Herzog sobrevoló en un dirigible la frontera entre Venezuela y la Guayana Británica para captar la vida de la fauna en aquellas regiones selváticas.
El filme, titulado provisionalmente Jungle Airship , sigue las huellas de otro cineasta alemán, Dieter Plage, especializado en filmar animales, quien murió hace 11 años en un accidente al caerse de un dirigible mientras rodaba encima de las copas de los árboles en la selva.

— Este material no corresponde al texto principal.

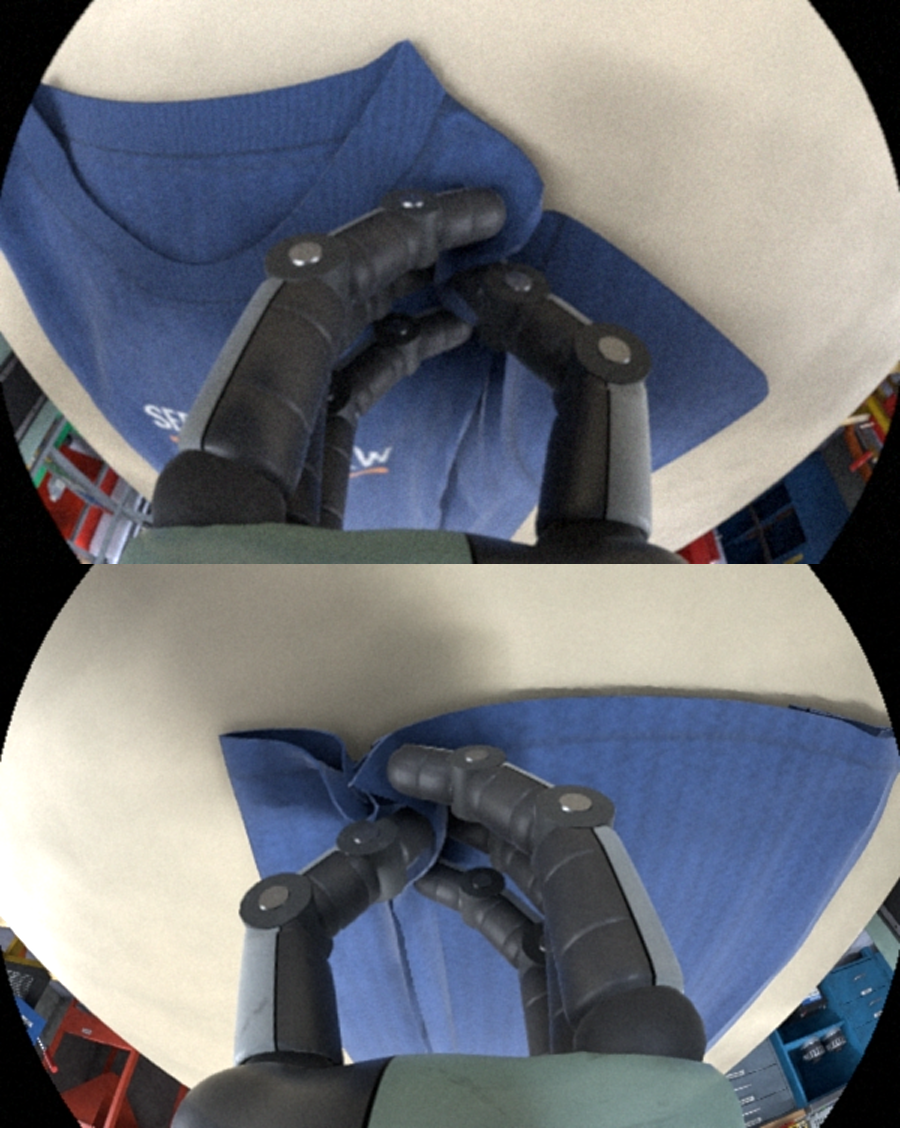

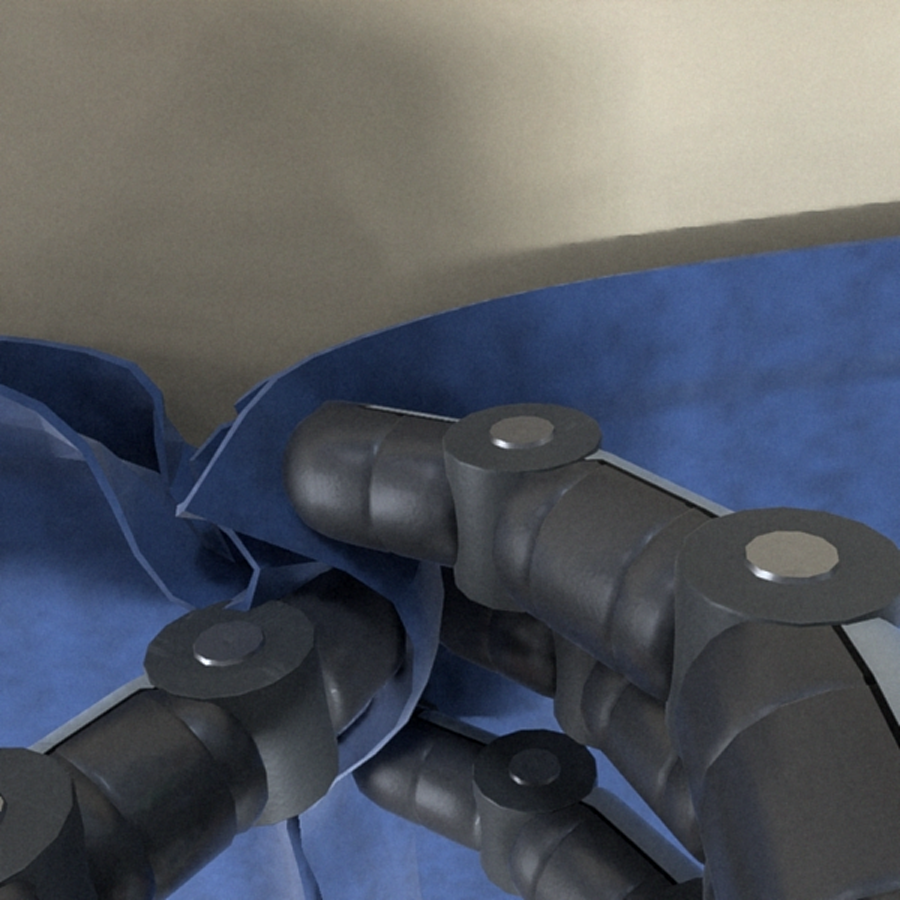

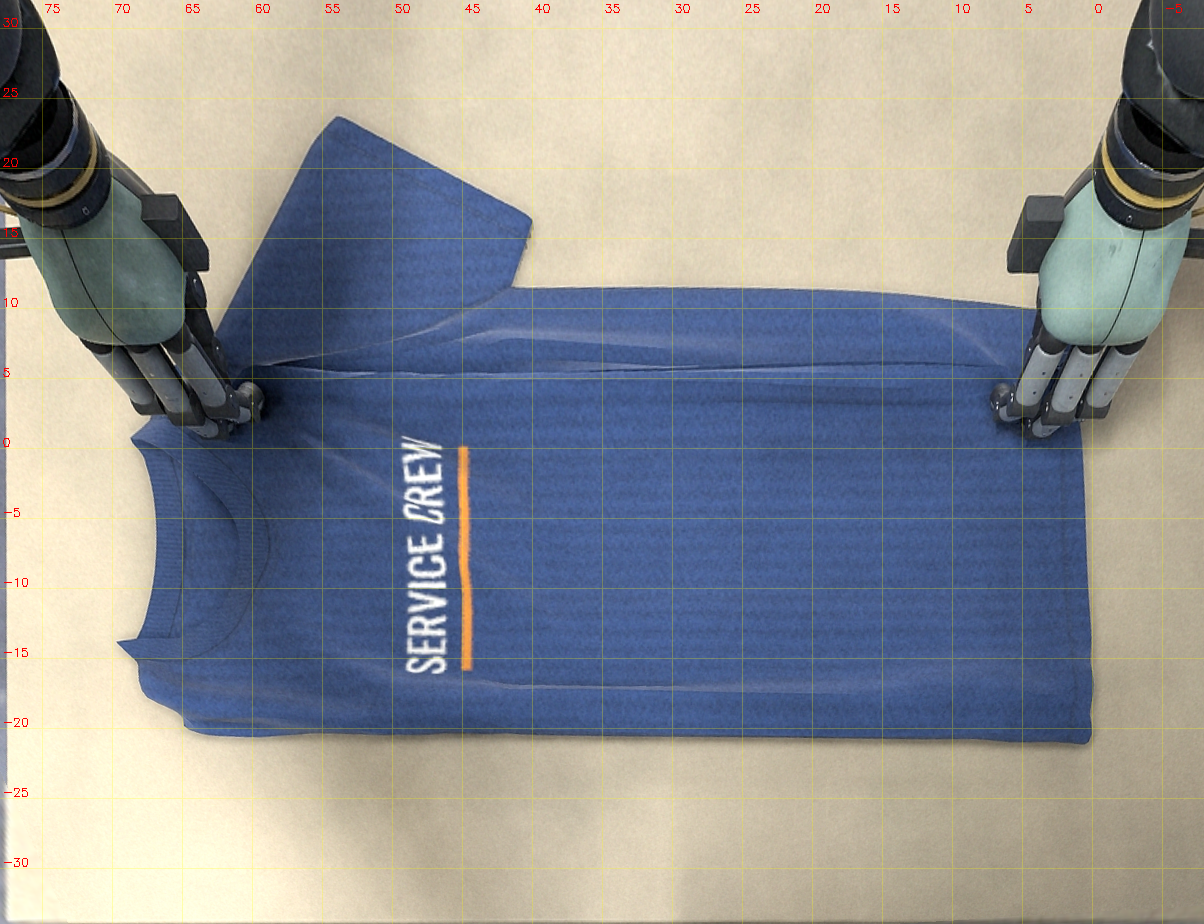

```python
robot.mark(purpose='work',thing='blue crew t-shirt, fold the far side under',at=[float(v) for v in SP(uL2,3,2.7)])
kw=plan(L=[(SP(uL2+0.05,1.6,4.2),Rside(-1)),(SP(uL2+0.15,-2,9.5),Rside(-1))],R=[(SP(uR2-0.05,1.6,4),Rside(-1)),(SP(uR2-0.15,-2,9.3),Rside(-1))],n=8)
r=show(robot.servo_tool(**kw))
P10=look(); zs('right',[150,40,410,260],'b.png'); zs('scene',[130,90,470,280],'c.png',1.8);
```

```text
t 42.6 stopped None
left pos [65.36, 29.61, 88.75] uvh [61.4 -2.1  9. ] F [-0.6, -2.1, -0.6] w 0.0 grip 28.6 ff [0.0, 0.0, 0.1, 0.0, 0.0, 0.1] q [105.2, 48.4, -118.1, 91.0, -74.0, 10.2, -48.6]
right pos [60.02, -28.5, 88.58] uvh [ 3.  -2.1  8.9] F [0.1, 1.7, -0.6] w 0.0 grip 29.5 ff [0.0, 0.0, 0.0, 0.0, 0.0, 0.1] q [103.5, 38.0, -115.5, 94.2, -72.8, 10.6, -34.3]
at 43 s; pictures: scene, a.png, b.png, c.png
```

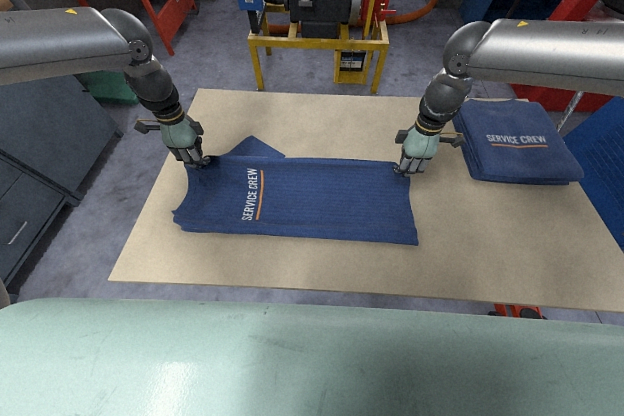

La coproducción internacional, que cuenta con la participación de la televisión alemana (ARD), será estrenada primero en salas cinematográficas y después en la televisión de Alemania.
Además de Aguirre, sobre la aventura amazónica del conquistador español Lope de Aguirre, producida en 1974, y Fitzcarraldo, acerca de los esfuerzos de un enloquecido aventurero por crear un teatro de ópera en la Amazonia (1982), Herzog filmó también Cobra verde , sobre la historia de un aventurero brasileño traficante de esclavos, y Gritos de Piedra
(1991) en torno a un enfrentamiento para escalar el inaccesible cerro Torre, de 3.102 metros, en la Patagonia (Argentina).
Varias décadas después de Aguirre, der Zorn Gottes (1972) y Fitzcarraldo (1982), en ambos casos con el fallecido actor Klaus Kinski, Herzog regresó al continente con su cámara para adentrarse en la inmensidad de la selva.
Creador apasionado, en su juventud, Herzog, sufrió hambre, orfandad y cárcel. Autodidacta, volcado al cine, sus obras testimonian la lucha desesperada de individuos marginados -en ambientes opresivos- que retan al destino.
Su portentoso despliegue de imágenes arrancadas de los rincones más insólitos del planeta se recrea en el misterio y la furia, golpea las normas y convenciones y deja pasmados -de belleza y excesos- a los espectadores, según afirman algunos estudiosos del cine.